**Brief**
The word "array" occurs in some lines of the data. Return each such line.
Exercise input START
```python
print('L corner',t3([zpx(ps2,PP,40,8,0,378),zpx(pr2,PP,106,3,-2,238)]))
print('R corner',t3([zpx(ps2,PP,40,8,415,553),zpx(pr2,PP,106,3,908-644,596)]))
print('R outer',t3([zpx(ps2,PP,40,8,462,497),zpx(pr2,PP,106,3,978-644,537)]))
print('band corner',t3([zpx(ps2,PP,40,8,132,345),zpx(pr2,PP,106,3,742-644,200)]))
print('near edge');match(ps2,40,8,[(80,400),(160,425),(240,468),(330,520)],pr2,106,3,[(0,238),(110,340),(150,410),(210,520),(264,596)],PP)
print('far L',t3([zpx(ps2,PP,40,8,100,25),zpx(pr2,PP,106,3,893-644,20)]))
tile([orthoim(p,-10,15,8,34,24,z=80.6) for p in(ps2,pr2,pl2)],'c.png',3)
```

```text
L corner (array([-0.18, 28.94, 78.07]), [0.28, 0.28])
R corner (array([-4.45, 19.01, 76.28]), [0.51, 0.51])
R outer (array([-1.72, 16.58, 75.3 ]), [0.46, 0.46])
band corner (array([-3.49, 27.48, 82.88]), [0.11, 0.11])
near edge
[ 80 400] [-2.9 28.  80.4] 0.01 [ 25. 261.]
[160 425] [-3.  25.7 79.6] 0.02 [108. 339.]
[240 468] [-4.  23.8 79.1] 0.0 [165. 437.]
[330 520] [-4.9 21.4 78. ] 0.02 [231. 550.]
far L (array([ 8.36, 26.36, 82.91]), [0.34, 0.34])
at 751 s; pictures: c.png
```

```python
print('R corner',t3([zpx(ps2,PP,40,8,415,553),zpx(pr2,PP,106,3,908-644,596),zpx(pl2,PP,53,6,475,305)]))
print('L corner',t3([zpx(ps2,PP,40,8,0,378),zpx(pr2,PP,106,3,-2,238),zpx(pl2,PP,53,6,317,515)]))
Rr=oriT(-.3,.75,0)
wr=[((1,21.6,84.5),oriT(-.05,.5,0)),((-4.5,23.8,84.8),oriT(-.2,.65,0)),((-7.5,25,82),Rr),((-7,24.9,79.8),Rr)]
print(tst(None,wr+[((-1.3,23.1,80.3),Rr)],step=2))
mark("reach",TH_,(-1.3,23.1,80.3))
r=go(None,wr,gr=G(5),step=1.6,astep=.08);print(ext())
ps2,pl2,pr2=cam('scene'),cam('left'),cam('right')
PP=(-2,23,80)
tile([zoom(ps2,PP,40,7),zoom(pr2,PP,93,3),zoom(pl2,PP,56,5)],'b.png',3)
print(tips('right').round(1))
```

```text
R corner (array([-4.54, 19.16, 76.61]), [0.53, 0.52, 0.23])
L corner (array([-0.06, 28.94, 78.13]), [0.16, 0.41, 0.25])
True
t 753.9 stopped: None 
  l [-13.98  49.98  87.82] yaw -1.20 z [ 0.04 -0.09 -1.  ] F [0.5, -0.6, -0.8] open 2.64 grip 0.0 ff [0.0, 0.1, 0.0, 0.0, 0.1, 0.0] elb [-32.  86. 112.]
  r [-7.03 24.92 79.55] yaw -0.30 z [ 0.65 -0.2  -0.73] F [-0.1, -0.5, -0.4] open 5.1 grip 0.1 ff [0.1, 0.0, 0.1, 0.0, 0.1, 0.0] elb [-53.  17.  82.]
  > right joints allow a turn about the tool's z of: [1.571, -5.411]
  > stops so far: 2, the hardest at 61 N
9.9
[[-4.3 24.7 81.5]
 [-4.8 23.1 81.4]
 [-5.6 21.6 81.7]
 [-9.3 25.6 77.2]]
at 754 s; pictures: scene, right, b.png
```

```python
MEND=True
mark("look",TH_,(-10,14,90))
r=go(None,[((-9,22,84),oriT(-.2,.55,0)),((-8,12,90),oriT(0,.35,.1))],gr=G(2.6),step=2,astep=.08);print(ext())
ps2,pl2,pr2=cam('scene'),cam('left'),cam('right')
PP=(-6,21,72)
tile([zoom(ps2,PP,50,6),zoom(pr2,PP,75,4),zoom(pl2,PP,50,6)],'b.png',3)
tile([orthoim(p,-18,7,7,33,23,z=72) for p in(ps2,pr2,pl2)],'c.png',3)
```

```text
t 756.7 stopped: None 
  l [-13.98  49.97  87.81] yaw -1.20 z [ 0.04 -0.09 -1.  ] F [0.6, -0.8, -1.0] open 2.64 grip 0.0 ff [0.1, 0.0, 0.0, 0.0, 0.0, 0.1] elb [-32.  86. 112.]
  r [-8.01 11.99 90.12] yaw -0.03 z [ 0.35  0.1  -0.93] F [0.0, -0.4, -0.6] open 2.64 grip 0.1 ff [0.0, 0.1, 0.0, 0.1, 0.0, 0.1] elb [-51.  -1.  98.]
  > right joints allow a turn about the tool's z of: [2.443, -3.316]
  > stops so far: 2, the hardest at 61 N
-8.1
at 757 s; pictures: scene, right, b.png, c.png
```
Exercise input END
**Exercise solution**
L corner (array([-0.18, 28.94, 78.07]), [0.28, 0.28])
R corner (array([-4.45, 19.01, 76.28]), [0.51, 0.51])
R outer (array([-1.72, 16.58, 75.3 ]), [0.46, 0.46])
band corner (array([-3.49, 27.48, 82.88]), [0.11, 0.11])
far L (array([ 8.36, 26.36, 82.91]), [0.34, 0.34])
R corner (array([-4.54, 19.16, 76.61]), [0.53, 0.52, 0.23])
L corner (array([-0.06, 28.94, 78.13]), [0.16, 0.41, 0.25])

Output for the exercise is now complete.